Суд над новоизбранным консулом Лицинием Муреной по обвинению его в подкупе избирателей начался 15 ноября. На него было отведено две недели. Сервий и Катон выступали от имени обвинения; Гортензий, Цицерон и Красс — от имени защиты. Это было большое событие, проходившее на Форуме, и только присяжных насчитывалось около девяти сотен человек. Жюри было пропорционально составлено из сенаторов, всадников и уважаемых горожан: в него входило слишком много членов, и это сводило к минимуму возможность манипуляции ими, хотя, с другой стороны, было трудно предсказать, как они будут голосовать. Обвинение подготовило практически выигрышное дело. У Сервия была масса свидетельств того, как Мурена покупал голоса, и он доложил о них сухим юридическим языком, а потом длительное время распространялся о предательстве Цицероном их дружбы, потому что консул поддержал обвиняемого. Катон придерживался линии стоиков и говорил о тех гнилых временах, в которые мы живем, когда публичные посты можно купить за банкеты и игры.

— Разве ты, — громыхал он в суде, обращаясь к Мурене, — не хотел получить верховную власть, верховый пост и влияние на все правительство страны, потворствуя самым низким инстинктам людей, пудря им мозги и проливая на них дождь развлечений? Ты что, хотел получить должность сводника у группы испорченных молодых людей или все-таки пост руководителя страны у граждан Италии?

Мурене все это не нравилось, и его постоянно успокаивал молодой Клавдий, который руководил его предвыборной кампанией. Все дни суда он сидел рядом с новоизбранным консулом и развлекал его своими остроумными комментариями. Что же касалось его защитников, то вряд ли Мурена смог бы найти лучшую команду. Гортензий, который все еще не мог забыть своего позора во время суда над Рабирием, жаждал доказать, что он еще способен убедить в чем-то суд. Красс, надо признать, был не очень сильным адвокатом, но одно его присутствие на суде придавало защите дополнительный вес.
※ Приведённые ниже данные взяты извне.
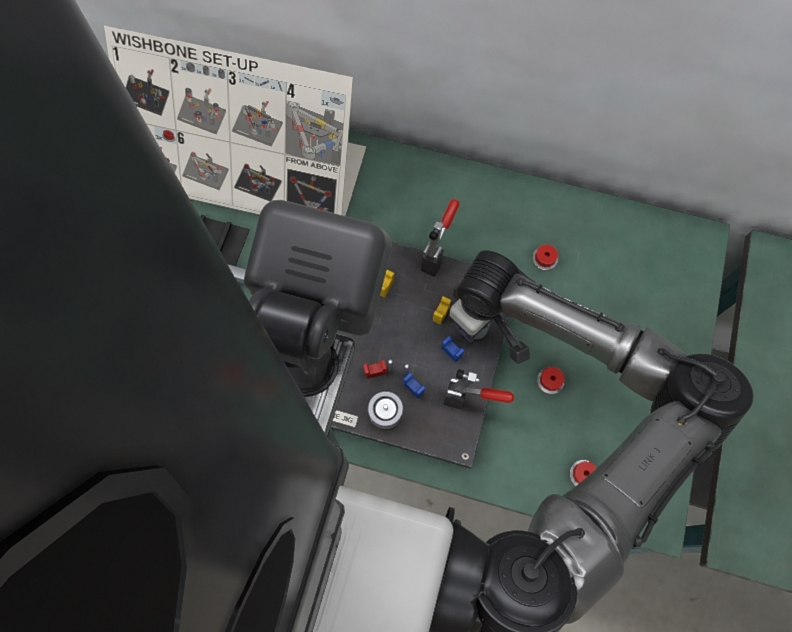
Что касается Цицерона, то его держали в резерве для последнего дня суда, когда он должен был сделать заключение для жюри.
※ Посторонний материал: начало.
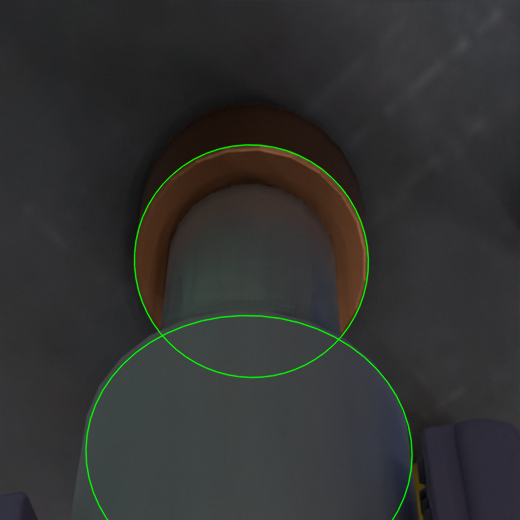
Во время слушаний хозяин сидел на рострах, читал или писал и только изредка поднимал голову и смотрел на выступающих, притворяясь пораженным или восхищенным тем, что слышал. Я располагался сразу за ним, подавая консулу документы и выслушивая его распоряжения. Почти ничего из того, что Цицерон делал на заседаниях суда, не имело к самому суду никакого отношения, потому что помимо того, что ему надо было каждый день присутствовать в суде, консул теперь один отвечал за весь Рим и с головой ушел в администрирование. Из всех частей Италии поступали доклады о волнениях: из каблука и подошвы, колена и бедра. Целер занимался арестами бунтовщиков в Пицениуме. Ходили даже слухи, что Катилина готов пойти на отчаянный шаг и начать вербовать в свою армию рабов в обмен на их освобождение; если это произойдет, то пожар бунтов вспыхнет по всей стране. Надо было срочно набирать новых солдат, и Цицерон убедил Гибриду стать во главе еще одной армии. Он сделал это, с одной стороны, чтобы продемонстрировать единство консулов, а с другой — чтобы убрать Гибриду подальше от города, так как все еще не был до конца уверен в лояльности своего коллеги, в том случае, если Сура и его приспешники начнут в городе беспорядки. Мне показалось сумасшествием отдать в руки человеку, которому не доверяешь, целую армию, но Цицерон отнюдь не был сумасшедшим. Помощником Гибриды он назначил сенатора с тридцатилетним военным стажем — Петрея — и вручил ему запечатанный конверт с инструкциями, который надо было вскрыть только тогда, когда армия соберется вступить в открытый бой с противником.

С приходом зимы Республика оказалась на грани коллапса. Во время народной ассамблеи Метелл Непот яростно набросился на Цицерона с критикой его консульства, обвиняя его во всех смертных грехах и преступлениях — диктаторстве, слабости, трусости, опрометчивости и соглашательстве.